Assuming the storage room was locked, as many as eight to 11 employees had keys under plaintiffs' version of the
facts (depending upon the total number of program directors at Hillsides).
In
a related vein, plaintiffs cannot plausibly be found to have received warning that they would be subjected to
the risk of such surveillance, or to have agreed to it in advance. We have said that notice of and consent to an
impending intrusion can "inhibit reasonable expectations of privacy." (Hill, supra,
7 Cal.4th 1,
36; accord, Sheehan, supra,
45 Cal.4th 992,
1000-1001.) Such factors also can " ' "limit [an] intrusion upon personal dignity" ' " by providing an opportunity
for persons to regulate their conduct while being monitored. (Hill, supra, at p. 36.) Here, however, the
evidence shows that no one at Hillsides told plaintiffs that someone had used Lopez's computer to
[47 Cal.4th 294] access pornographic Web sites. Nor were they
told that Hitchcock planned to install surveillance equipment inside their office to catch the perpetrator on
television and videotape.
Moreover,
nothing in Hillsides' written computer policy mentioned or even alluded to the latter scenario. As noted
earlier, the version in effect at the relevant time made clear that any monitoring and recording of employee
activity, and any resulting diminution in reasonable privacy expectations, were limited to "use of Company
computers" in the form of "e-mail" messages, electronic "files," and "web site" data. Foster performed this
administrative function when he used the network server to produce the list of pornographic Web sites accessed
in both the computer laboratory and Lopez's office, and showed such computer-generated data to Hitchcock. There
is no evidence that employees like plaintiffs had any indication that Hillsides would take the next drastic step
and use cameras and recording devices to view and videotape employees sitting at their desks and computer
workstations, or moving around their offices within camera range.
In
sum, the undisputed evidence seems clearly to support the first of two basic elements we have identified as
necessary to establish a violation of privacy as alleged in plaintiffs' complaint. Defendants secretly installed
a hidden video camera that was both operable and operating (electricity-wise), and that could be made to monitor
and record activities inside plaintiffs' office, at will, by anyone who plugged in the receptors, and who had
access to the remote location in which both the receptors and recording equipment were located. The workplace
policy, that by means within the computer system itself, plaintiffs would be monitored about the pattern and use
of Web sites visited, to prevent abuse of Hillsides' computer system, is distinguishable from and does not
necessarily create a social norm that in order to advance that same interest, a camera would be placed inside
their office, and would be aimed toward a computer workstation to capture all human activity occurring there.

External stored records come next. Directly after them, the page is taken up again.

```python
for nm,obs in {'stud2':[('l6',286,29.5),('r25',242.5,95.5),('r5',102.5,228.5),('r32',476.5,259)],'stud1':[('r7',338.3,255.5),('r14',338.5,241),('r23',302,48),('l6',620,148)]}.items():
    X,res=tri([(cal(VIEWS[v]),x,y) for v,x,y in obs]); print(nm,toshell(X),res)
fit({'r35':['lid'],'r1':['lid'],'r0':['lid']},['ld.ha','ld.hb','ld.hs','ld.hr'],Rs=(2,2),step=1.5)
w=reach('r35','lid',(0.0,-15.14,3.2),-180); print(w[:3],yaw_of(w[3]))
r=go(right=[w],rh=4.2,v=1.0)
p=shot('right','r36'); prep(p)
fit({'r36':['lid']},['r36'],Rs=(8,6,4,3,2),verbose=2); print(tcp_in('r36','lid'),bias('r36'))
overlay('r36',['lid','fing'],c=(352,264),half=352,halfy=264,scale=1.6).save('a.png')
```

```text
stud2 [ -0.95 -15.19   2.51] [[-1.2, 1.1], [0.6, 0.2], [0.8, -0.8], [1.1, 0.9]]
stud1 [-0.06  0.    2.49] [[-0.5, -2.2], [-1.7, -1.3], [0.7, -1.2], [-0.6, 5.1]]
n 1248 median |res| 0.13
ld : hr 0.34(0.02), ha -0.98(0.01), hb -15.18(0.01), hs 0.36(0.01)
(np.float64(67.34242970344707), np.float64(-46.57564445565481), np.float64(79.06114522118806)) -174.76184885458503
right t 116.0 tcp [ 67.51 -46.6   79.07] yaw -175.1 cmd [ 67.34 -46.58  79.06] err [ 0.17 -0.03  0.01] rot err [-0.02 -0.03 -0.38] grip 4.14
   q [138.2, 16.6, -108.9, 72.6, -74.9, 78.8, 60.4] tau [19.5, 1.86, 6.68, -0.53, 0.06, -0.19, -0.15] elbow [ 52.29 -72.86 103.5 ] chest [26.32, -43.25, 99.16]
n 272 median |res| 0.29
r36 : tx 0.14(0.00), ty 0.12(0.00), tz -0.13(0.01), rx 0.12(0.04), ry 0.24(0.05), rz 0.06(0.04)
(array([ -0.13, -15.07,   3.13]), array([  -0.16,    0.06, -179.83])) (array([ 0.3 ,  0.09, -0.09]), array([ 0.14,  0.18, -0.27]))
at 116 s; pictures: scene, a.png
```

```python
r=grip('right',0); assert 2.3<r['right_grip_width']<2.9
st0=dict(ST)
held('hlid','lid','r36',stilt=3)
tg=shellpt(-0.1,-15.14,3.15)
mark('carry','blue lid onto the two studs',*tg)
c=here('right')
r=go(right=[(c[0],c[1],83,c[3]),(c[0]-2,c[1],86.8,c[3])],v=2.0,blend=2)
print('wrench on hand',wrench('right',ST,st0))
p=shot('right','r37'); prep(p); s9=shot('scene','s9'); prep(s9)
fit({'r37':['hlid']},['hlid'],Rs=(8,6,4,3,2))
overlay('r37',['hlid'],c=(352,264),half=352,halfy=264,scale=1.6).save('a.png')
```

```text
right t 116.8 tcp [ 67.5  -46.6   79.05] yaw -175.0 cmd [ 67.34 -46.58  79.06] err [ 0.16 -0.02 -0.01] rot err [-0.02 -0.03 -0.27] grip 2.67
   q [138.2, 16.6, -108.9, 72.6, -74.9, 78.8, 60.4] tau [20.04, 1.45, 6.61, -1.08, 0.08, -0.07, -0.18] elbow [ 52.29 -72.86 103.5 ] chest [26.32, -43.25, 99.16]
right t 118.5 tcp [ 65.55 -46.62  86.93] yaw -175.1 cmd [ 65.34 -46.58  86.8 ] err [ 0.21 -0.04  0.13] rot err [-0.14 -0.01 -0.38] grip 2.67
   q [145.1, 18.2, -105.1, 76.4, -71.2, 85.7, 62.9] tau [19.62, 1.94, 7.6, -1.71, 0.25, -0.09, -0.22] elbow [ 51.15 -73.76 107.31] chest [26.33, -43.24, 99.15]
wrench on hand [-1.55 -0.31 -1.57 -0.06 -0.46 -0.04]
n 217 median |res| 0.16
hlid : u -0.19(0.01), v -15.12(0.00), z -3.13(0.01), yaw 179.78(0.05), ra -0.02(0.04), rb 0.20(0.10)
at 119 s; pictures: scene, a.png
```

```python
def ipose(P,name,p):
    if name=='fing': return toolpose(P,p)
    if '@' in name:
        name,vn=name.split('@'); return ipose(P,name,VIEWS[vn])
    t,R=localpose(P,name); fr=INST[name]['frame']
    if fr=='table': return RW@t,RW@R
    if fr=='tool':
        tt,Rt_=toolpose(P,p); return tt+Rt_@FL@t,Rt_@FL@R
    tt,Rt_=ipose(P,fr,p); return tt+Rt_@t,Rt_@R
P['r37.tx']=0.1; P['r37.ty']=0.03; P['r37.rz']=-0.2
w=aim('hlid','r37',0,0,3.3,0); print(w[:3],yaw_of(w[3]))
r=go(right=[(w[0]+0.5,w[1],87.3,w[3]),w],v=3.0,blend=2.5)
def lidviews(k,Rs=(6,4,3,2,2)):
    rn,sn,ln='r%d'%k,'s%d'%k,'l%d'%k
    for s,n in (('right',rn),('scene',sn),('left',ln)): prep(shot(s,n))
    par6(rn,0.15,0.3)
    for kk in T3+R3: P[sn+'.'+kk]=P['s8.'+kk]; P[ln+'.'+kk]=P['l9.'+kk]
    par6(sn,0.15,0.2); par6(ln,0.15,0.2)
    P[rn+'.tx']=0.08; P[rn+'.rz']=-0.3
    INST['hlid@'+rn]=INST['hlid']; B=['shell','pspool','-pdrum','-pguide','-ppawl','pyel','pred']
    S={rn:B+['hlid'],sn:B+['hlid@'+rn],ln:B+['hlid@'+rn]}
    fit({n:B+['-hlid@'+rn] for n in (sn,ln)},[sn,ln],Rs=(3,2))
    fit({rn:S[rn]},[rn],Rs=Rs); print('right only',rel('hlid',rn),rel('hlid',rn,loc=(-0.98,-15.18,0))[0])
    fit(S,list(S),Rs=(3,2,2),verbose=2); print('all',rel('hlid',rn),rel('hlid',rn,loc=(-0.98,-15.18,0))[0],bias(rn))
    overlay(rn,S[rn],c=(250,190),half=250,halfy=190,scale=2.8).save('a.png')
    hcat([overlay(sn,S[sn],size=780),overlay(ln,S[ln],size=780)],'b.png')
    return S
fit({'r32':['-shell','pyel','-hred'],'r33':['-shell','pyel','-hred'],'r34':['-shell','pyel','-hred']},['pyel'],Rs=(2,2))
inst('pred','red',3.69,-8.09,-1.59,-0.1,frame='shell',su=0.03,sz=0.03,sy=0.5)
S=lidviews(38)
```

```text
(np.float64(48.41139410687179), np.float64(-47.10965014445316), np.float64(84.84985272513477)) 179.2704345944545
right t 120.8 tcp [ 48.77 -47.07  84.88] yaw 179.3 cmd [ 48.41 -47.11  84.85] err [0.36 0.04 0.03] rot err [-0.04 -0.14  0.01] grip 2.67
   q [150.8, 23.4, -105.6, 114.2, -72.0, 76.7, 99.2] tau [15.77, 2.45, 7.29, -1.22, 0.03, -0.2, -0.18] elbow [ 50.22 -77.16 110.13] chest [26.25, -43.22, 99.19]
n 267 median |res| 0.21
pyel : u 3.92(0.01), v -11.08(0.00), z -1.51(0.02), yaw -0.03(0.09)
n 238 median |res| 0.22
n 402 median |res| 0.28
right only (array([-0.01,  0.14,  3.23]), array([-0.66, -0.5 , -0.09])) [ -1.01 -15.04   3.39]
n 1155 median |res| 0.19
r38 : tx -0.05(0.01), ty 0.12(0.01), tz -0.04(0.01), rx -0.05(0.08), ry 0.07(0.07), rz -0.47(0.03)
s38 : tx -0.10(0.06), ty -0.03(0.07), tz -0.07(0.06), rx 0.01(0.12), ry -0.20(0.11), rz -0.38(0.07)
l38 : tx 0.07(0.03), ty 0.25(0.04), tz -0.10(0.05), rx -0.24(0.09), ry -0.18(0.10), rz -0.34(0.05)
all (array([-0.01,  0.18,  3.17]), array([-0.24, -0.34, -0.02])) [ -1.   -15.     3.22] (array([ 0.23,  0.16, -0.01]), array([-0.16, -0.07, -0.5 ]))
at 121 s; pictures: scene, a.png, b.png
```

Plaintiffs had no reasonable expectation that their employer would intrude so tangibly into their semi-private
office. fn.
9 [47 Cal.4th 295]
D.
Offensiveness/Seriousness of the Privacy Intrusion
Plaintiffs
must show more than an intrusion upon reasonable privacy expectations. Actionable invasions of privacy also must
be "highly offensive" to a reasonable person (Shulman, supra,
18 Cal.4th 200,
231; see id. at p. 236), and "sufficiently serious" and unwarranted as to constitute an "egregious breach of
the social norms." (Hill, supra,
7 Cal.4th 1,
37.) Defendants claim that, in finding a triable issue in this regard, the Court of Appeal focused too narrowly on
the mere presence of a functioning camera in plaintiffs' office during the workday, and on the inchoate risk that
someone would sneak into the locked storage room and activate the monitoring and recording devices. Defendants
imply that under a broader view of the relevant circumstances, no reasonable jury could find in plaintiffs' favor
and impose liability on this evidentiary record. We agree.
[8]
For guidance, we note that this court has previously characterized the "offensiveness" element as an
indispensible part of the privacy analysis. It reflects the reality that "[n]o community could function if every
intrusion into the realm of private action" gave rise to a viable claim. (Hill, supra,
7 Cal.4th 1,
37.) Hence, no cause of action will lie for accidental, misguided, or excusable acts of overstepping upon
legitimate privacy rights. (Miller, supra,
187 Cal.App.3d 1463,
1483-1484.) In light of such pragmatic policy concerns (see Taus, supra,
40 Cal.4th 683,
737), a court determining whether this requirement has been met as a matter of law examines all of the surrounding
circumstances, including the "degree and setting" of the intrusion and "the intruder's 'motives and objectives.' "
(Shulman, supra, 18 Cal.3d 200, 236, quoting and following Miller, supra, 187 Cal.App.3d at pp.
1483-1484.) Courts also may be asked to decide whether the plaintiff, in attempting to defeat a claim of competing
interests, has shown that the defendant could have minimized the privacy intrusion through other reasonably
available, less intrusive means. (Hill, supra, 7 Cal.4th at p. 38.) [47 Cal.4th 296]
1.
Degree and Setting of Intrusion. This set of factors logically encompasses the place, time, and scope of
defendants' video surveillance efforts. In this case, they weigh heavily against a finding that the intrusion
upon plaintiffs' privacy interests was highly offensive or sufficiently serious to warrant liability.
In
context, defendants took a measured approach in choosing the location to videotape the person who was misusing
the computer system. Evidently, plaintiffs' office was not the preferred spot. Hitchcock initially tried
to capture the culprit in the computer laboratory. Based on the consistently high level of human traffic he
described there, the laboratory apparently was far more accessible and less secluded than plaintiffs' office.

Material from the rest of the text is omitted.